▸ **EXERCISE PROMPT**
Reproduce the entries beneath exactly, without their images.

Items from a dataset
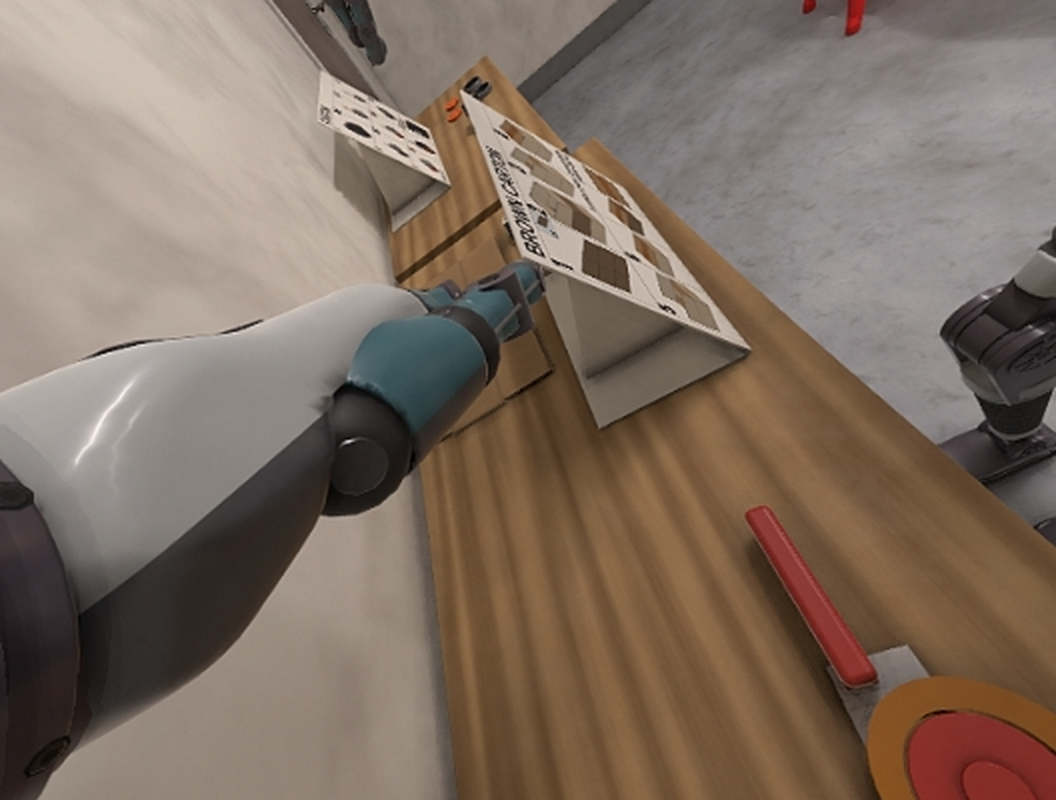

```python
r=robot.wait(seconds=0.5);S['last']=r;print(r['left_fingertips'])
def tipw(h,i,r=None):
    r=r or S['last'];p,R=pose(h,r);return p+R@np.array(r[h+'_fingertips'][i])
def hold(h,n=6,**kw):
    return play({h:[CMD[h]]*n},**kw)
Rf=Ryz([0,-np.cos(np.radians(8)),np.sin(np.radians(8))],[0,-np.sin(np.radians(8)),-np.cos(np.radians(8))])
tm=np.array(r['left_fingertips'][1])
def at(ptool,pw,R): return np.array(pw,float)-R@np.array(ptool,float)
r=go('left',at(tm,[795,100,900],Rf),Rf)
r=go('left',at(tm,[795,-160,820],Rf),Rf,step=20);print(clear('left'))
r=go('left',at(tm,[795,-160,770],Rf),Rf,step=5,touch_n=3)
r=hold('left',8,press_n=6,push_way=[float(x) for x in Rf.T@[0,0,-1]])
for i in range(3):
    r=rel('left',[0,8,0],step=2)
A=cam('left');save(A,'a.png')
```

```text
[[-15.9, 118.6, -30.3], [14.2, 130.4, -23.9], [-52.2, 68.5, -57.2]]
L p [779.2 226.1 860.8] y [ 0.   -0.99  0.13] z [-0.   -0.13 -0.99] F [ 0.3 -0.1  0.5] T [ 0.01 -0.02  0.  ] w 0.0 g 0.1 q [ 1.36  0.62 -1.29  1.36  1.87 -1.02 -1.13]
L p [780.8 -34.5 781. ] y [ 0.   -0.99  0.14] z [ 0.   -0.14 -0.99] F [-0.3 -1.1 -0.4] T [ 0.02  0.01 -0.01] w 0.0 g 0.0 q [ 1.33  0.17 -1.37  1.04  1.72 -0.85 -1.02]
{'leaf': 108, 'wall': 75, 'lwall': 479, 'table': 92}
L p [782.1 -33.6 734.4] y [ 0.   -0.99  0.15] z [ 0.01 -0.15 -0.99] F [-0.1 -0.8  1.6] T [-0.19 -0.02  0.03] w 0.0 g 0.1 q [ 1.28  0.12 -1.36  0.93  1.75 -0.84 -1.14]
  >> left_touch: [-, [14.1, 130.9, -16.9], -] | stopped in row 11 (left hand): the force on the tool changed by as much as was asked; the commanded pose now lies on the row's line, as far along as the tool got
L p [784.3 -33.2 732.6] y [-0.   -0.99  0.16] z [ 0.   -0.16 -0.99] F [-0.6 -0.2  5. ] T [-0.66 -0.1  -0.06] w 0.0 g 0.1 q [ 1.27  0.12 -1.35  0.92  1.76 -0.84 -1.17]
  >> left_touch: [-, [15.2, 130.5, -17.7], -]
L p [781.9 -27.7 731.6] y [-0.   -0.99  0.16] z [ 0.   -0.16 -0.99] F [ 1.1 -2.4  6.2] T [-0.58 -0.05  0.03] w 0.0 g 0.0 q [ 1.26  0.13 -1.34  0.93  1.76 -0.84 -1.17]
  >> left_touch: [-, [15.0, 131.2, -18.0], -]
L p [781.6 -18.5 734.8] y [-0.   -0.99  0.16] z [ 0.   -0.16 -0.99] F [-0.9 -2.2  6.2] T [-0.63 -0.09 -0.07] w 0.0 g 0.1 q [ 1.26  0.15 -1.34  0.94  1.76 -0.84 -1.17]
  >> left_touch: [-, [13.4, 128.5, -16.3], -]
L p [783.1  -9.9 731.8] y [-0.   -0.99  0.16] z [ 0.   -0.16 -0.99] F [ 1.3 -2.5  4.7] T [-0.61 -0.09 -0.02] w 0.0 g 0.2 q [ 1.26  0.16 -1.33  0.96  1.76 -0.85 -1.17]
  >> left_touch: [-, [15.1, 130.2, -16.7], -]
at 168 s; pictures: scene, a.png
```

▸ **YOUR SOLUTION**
```python
r=robot.wait(seconds=0.5);S['last']=r;print(r['left_fingertips'])
def tipw(h,i,r=None):
    r=r or S['last'];p,R=pose(h,r);return p+R@np.array(r[h+'_fingertips'][i])
def hold(h,n=6,**kw):
    return play({h:[CMD[h]]*n},**kw)
Rf=Ryz([0,-np.cos(np.radians(8)),np.sin(np.radians(8))],[0,-np.sin(np.radians(8)),-np.cos(np.radians(8))])
tm=np.array(r['left_fingertips'][1])
def at(ptool,pw,R): return np.array(pw,float)-R@np.array(ptool,float)
r=go('left',at(tm,[795,100,900],Rf),Rf)
r=go('left',at(tm,[795,-160,820],Rf),Rf,step=20);print(clear('left'))
r=go('left',at(tm,[795,-160,770],Rf),Rf,step=5,touch_n=3)
r=hold('left',8,press_n=6,push_way=[float(x) for x in Rf.T@[0,0,-1]])
for i in range(3):
    r=rel('left',[0,8,0],step=2)
A=cam('left');save(A,'a.png')
```

```text
[[-15.9, 118.6, -30.3], [14.2, 130.4, -23.9], [-52.2, 68.5, -57.2]]
L p [779.2 226.1 860.8] y [ 0.   -0.99  0.13] z [-0.   -0.13 -0.99] F [ 0.3 -0.1  0.5] T [ 0.01 -0.02  0.  ] w 0.0 g 0.1 q [ 1.36  0.62 -1.29  1.36  1.87 -1.02 -1.13]
L p [780.8 -34.5 781. ] y [ 0.   -0.99  0.14] z [ 0.   -0.14 -0.99] F [-0.3 -1.1 -0.4] T [ 0.02  0.01 -0.01] w 0.0 g 0.0 q [ 1.33  0.17 -1.37  1.04  1.72 -0.85 -1.02]
{'leaf': 108, 'wall': 75, 'lwall': 479, 'table': 92}
L p [782.1 -33.6 734.4] y [ 0.   -0.99  0.15] z [ 0.01 -0.15 -0.99] F [-0.1 -0.8  1.6] T [-0.19 -0.02  0.03] w 0.0 g 0.1 q [ 1.28  0.12 -1.36  0.93  1.75 -0.84 -1.14]
  >> left_touch: [-, [14.1, 130.9, -16.9], -] | stopped in row 11 (left hand): the force on the tool changed by as much as was asked; the commanded pose now lies on the row's line, as far along as the tool got
L p [784.3 -33.2 732.6] y [-0.   -0.99  0.16] z [ 0.   -0.16 -0.99] F [-0.6 -0.2  5. ] T [-0.66 -0.1  -0.06] w 0.0 g 0.1 q [ 1.27  0.12 -1.35  0.92  1.76 -0.84 -1.17]
  >> left_touch: [-, [15.2, 130.5, -17.7], -]
L p [781.9 -27.7 731.6] y [-0.   -0.99  0.16] z [ 0.   -0.16 -0.99] F [ 1.1 -2.4  6.2] T [-0.58 -0.05  0.03] w 0.0 g 0.0 q [ 1.26  0.13 -1.34  0.93  1.76 -0.84 -1.17]
  >> left_touch: [-, [15.0, 131.2, -18.0], -]
L p [781.6 -18.5 734.8] y [-0.   -0.99  0.16] z [ 0.   -0.16 -0.99] F [-0.9 -2.2  6.2] T [-0.63 -0.09 -0.07] w 0.0 g 0.1 q [ 1.26  0.15 -1.34  0.94  1.76 -0.84 -1.17]
  >> left_touch: [-, [13.4, 128.5, -16.3], -]
L p [783.1  -9.9 731.8] y [-0.   -0.99  0.16] z [ 0.   -0.16 -0.99] F [ 1.3 -2.5  4.7] T [-0.61 -0.09 -0.02] w 0.0 g 0.2 q [ 1.26  0.16 -1.33  0.96  1.76 -0.85 -1.17]
  >> left_touch: [-, [15.1, 130.2, -16.7], -]
at 168 s; pictures: scene, a.png
```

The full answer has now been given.